Shaun Sarrett

Jacksonville Jaguars
- Title: Offensive line coach

Personal information
- Born: December 24, 1979 (age 46) Beckley, West Virginia, U.S.

Career information
- Position: Offensive guard
- High school: Woodrow Wilson (WV)
- College: Kent State

Career history
- Streetsboro High School (OH) (2004) Offensive line coach; Marshall (2005) Defensive quality control assistant; Marshall (2006–2007) Graduate assistant; Duke (2008–2011) Offensive quality control assistant; Pittsburgh Steelers (2012–2017) Offensive assistant; Pittsburgh Steelers (2018) Assistant offensive line coach; Pittsburgh Steelers (2019–2020) Offensive line coach; Los Angeles Chargers (2021–2023) Assistant offensive line coach; Minnesota Vikings (2024) Assistant offensive line coach; Jacksonville Jaguars (2025–present) Offensive line coach;

= Shaun Sarrett =

American football coach (born 1979)

Shaun Sarrett (born December 24, 1979) is an American football coach who is currently the offensive line coach for the Jacksonville Jaguars of the National Football League (NFL). He previously served as the assistant offensive line coach for the Minnesota Vikings of the National Football League (NFL), the assistant coach for Marshall and Duke before joining the Steelers as an offensive assistant in 2012. He played college football at Kent State.

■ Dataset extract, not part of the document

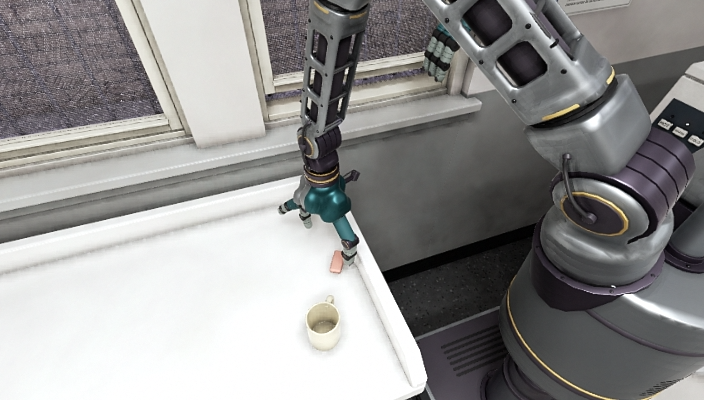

== Personal life and playing career ==
A native of Beckley, West Virginia, Sarrett played guard at Kent State University. He earned the nickname "Sweet Feet" after a teammate at Kent State noticed that his footwork was above average. He graduated from Kent State in 2004 with a degree in health education.

== Coaching career ==
After his playing career at Kent State, Sarrett received no offers to play pro football, so he decided to pursue a coaching career. He began at Streetsboro High School, a high school less than seven miles away from Kent State coaching the offensive and defensive line as well as the co-strength coach. He spent one season in that role before joining the coaching staff at Marshall in 2005, working with the defensive line as the defensive quality control and graduate assistant before switching to a graduate assistant on offense in 2006. He was hired to work at Duke in 2008 on David Cutcliffe's staff as an offensive quality control working with the offensive line.

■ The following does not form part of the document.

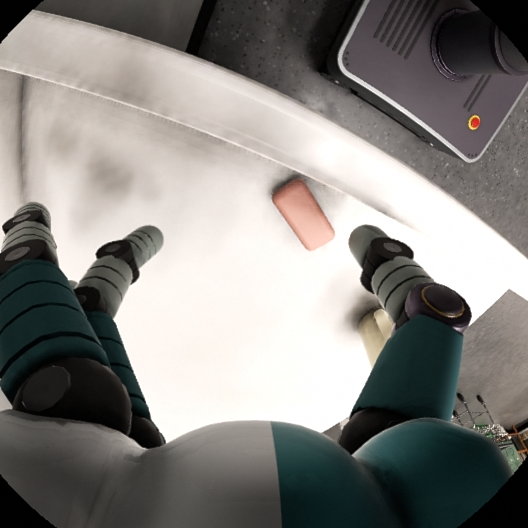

Sarrett was hired by the Pittsburgh Steelers in 2012 as an offensive assistant. He was hired by Steelers head coach Mike Tomlin after his interview where former Kent State teammate and Steelers linebacker James Harrison recognized him and asked "What are you doing here, Sweet Feet?". He was promoted to assistant offensive line coach in 2018, and offensive line coach in 2019 after Mike Munchak left to join the Denver Broncos coaching staff. Sarrett's contract was not renewed after the 2020 season.